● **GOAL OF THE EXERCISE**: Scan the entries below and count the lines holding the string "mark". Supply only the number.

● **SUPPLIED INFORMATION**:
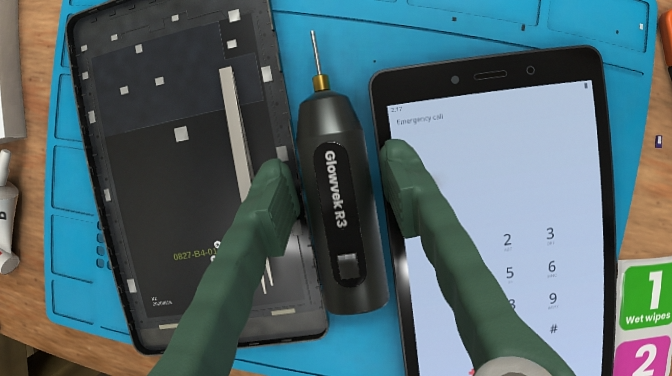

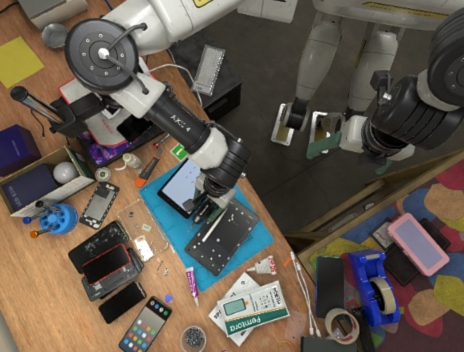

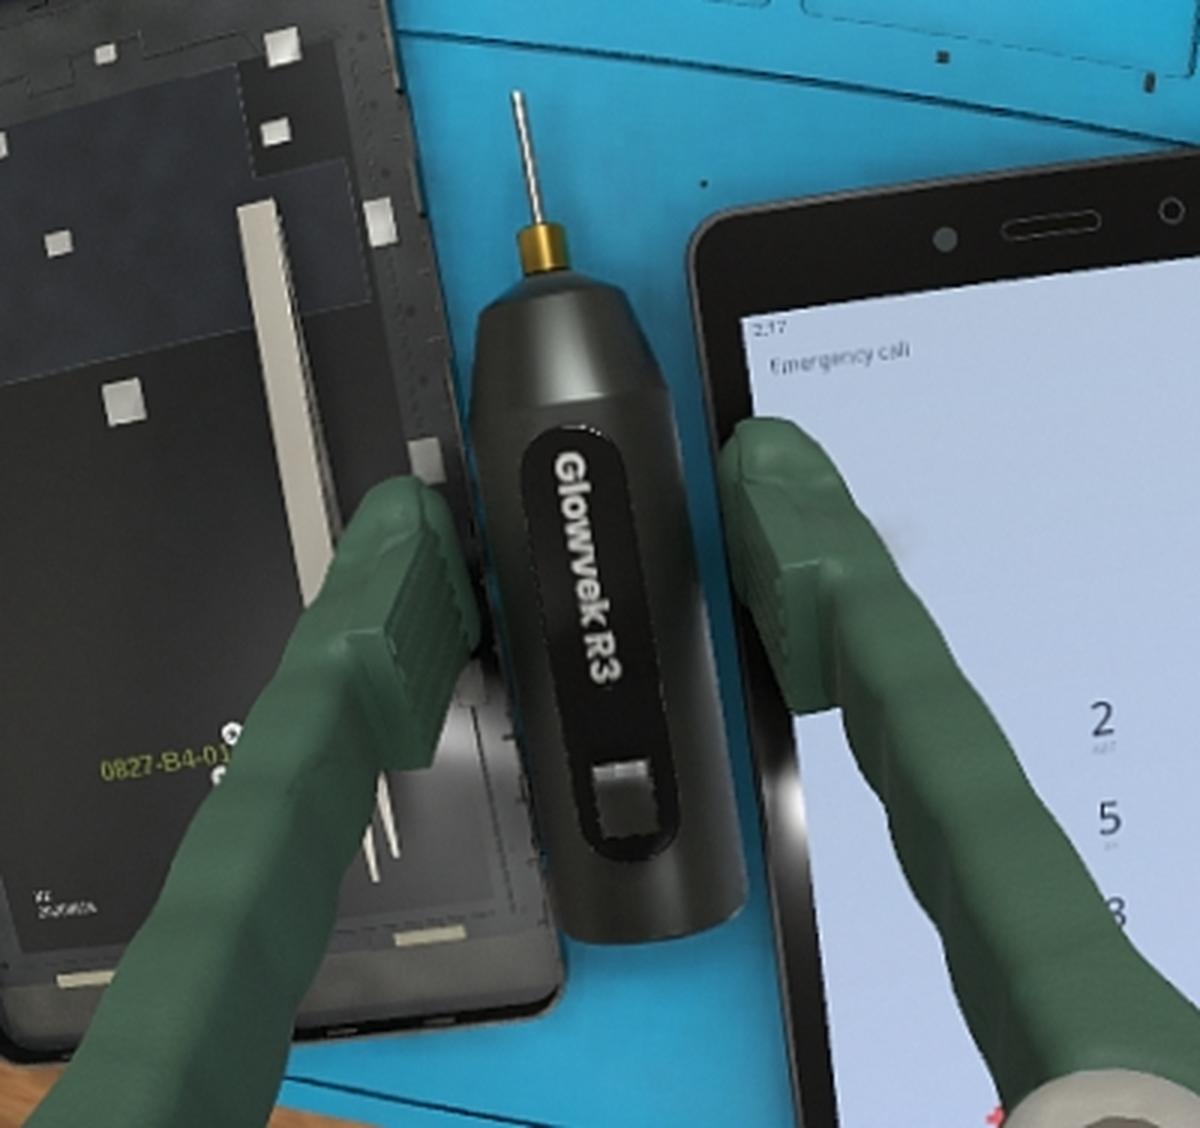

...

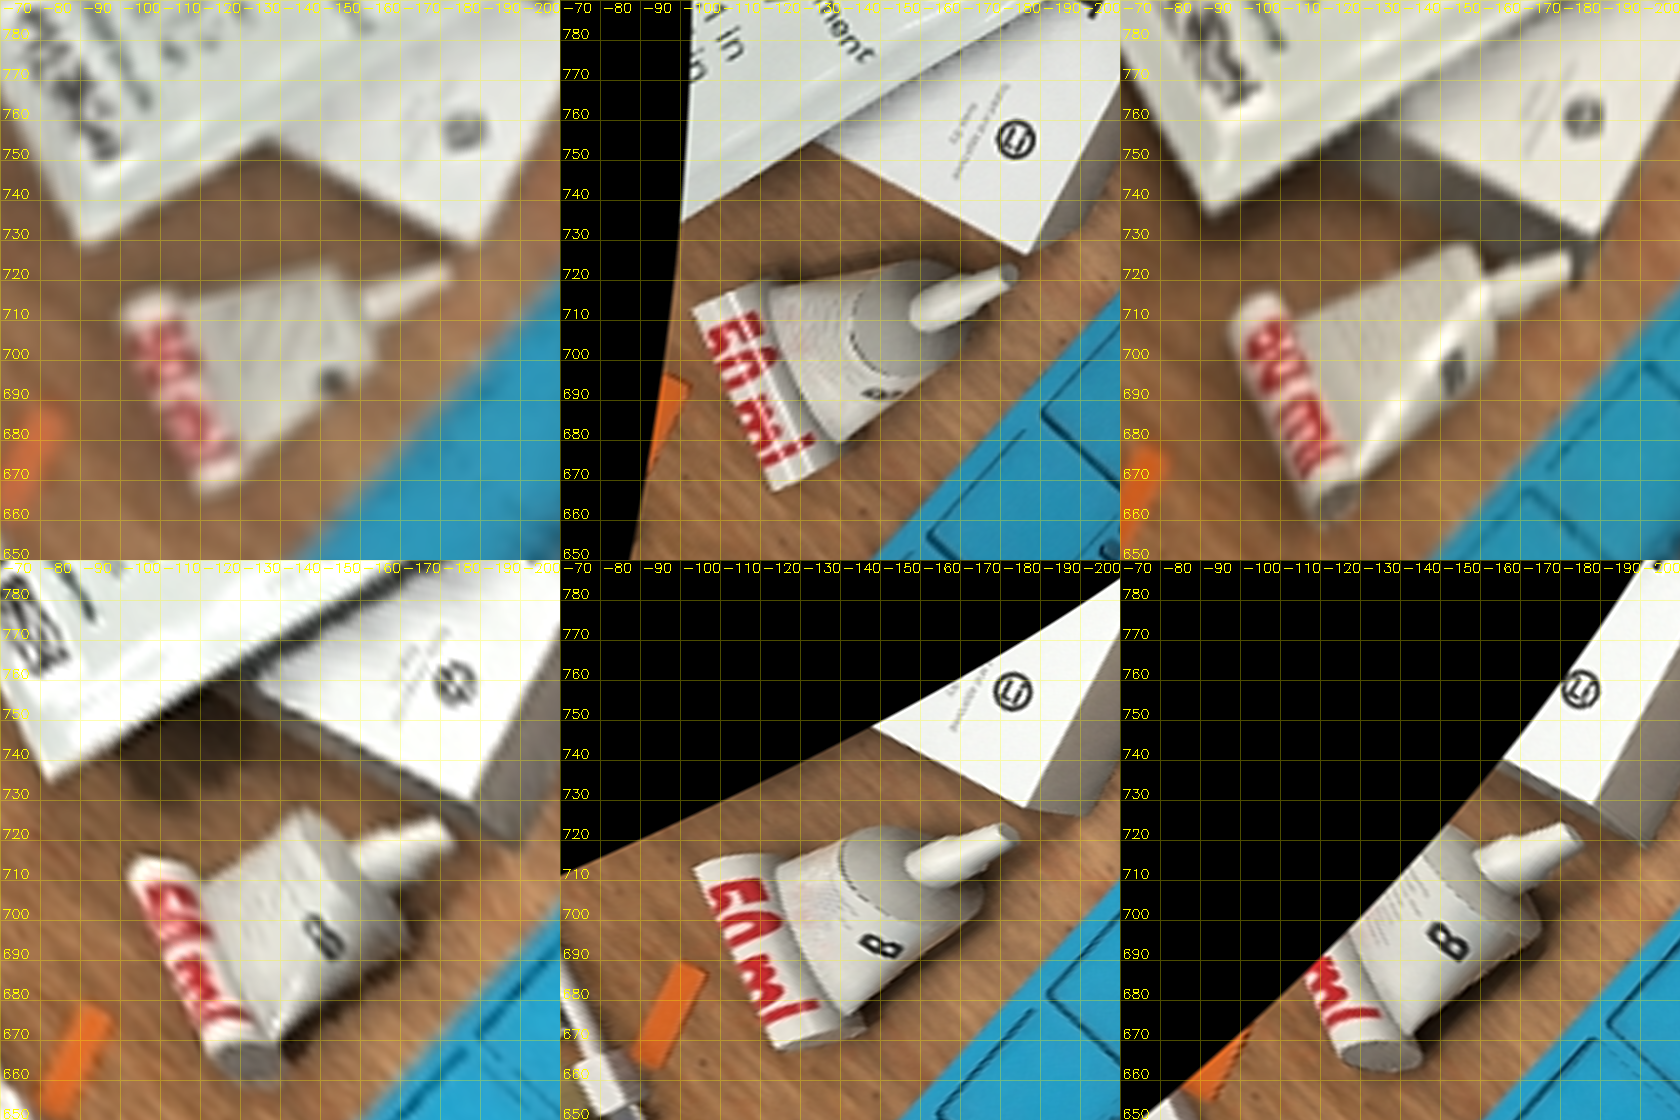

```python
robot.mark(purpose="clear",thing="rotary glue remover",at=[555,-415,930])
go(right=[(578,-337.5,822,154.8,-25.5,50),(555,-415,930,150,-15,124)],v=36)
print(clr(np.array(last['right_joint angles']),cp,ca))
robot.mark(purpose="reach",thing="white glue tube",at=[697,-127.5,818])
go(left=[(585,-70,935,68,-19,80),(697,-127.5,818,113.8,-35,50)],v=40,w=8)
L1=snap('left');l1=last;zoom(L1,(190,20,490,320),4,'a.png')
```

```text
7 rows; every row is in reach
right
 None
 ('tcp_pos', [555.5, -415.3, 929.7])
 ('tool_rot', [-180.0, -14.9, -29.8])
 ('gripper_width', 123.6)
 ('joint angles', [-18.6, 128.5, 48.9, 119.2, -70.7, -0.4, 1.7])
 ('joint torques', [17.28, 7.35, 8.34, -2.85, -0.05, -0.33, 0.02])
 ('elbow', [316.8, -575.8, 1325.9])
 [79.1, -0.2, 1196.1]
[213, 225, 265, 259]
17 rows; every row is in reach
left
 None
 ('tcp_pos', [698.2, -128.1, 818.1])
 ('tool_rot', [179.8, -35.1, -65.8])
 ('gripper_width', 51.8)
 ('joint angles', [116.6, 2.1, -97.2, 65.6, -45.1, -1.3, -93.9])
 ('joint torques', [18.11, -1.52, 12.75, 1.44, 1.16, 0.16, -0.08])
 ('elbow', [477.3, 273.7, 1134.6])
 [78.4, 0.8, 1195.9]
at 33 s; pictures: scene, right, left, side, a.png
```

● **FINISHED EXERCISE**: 2